A mulher do meu sonho nada tem a temer de eventuais medidas tomadas por um regime autoritário, demagogo e possivelmente religioso (suas filhas podem fazer aborto onde bem entenderem e, quando o ar se tornar irrespirável, ela pode se mudar com a família para Lisboa, desde que as condições de sua renda sejam preservadas na fonte).

Para ela, seria melhor com Alckmin, mas a diferença é mais de aparência e só dura o tempo da acomodação dos mercados. O fascismo floresce entre os mais educados (que não disfarçam o desprezo pela educação, sobretudo a pública) quando se desdenham as consequências dos atos políticos em nome da preservação dos privilégios (e não exatamente da economia), como já ocorre em resposta aos acenos de Bolsonaro.

Num voo recente entre Lisboa e o Porto, meu vizinho brasileiro puxou papo: "Que situação lá no Brasil, hein? O Bolsonaro pode não ser ideal, mas então quem?". Fui ao banheiro e na volta sentei em outro lugar.

Gente mais inteligente do que eu e mais competente no entendimento da política continua me garantindo que nada disso tem importância, que Bolsonaro nunca será eleito. Devia me servir de alívio. Só não entendo por que continuo tendo esses pesadelos.

Nas minhas tentativas de distração, outro dia li a entrevista que o cineasta argentino Mariano Llinás deu ao jornal francês Libération, por ocasião da exibição de seu filme "La Flor" no Festival de Locarno.
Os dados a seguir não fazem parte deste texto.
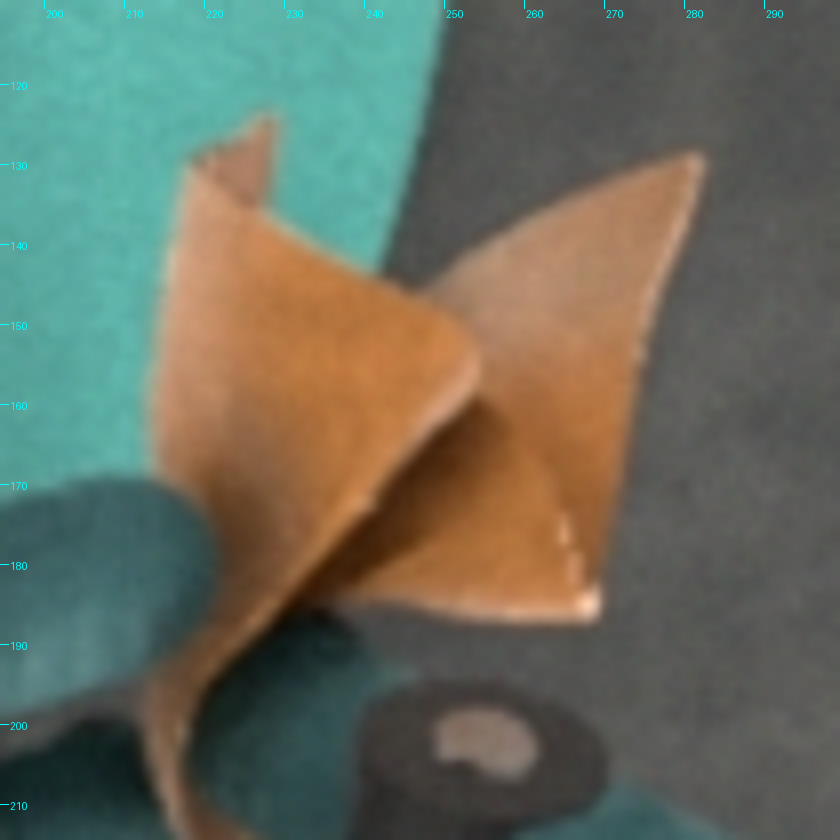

O diretor propõe "uma nova ética da ficção": "Hollywood e suas versões televisivas nos acostumaram ao reino da moralidade, ao reino do sentido. Meu pai era um poeta surrealista, e quem teve uma educação surrealista tem horror às explicações. (...) O mundo e a arte perderam a batalha para a linguagem: tudo virou explicação ou mercadoria. (...) A única maneira de continuar a fazer filmes é voltar a um certo primitivismo do cinema (...), reencontrar um desejo infantil, voltar a se divertir. (...) A única maneira de recomeçar é fazendo filmes conscientemente idiotas".

Talvez sob influência inconsciente da proposta de Llinás e da imagem das quatro protagonistas do filme, armadas e apontando suas pistolas para um ponto ao lado da câmera, sonhei que voltava a ser criança e estava na escola quando o novo presidente (era um pesadelo) vinha visitar a sala de aula.

Entrava cercado de guarda-costas, todos com a mão no coldre. Antes de abrir a boca, ele fazia o que sabe fazer melhor: o gesto que o popularizou, de quem saca e aponta a arma, como as atrizes do filme de Llinás.

Um momento de idiotia para a graça das crianças, que, em resposta, em vez de rir, sacavam suas armas guardadas nas carteiras e fuzilavam o presidente e seus guarda-costas, não lhes deixando tempo para desfrutar da satisfação de compreender que a lição fora aprendida a contento.

P.S.: A morte de Otavio Frias Filho me deixou muito triste. Depois de tudo o que já se escreveu sobre ele, temo que expressar a minha admiração sirva mais para falar de mim do que dele. Entretanto, não posso deixar de dizer que devo muito a ele, muito mesmo.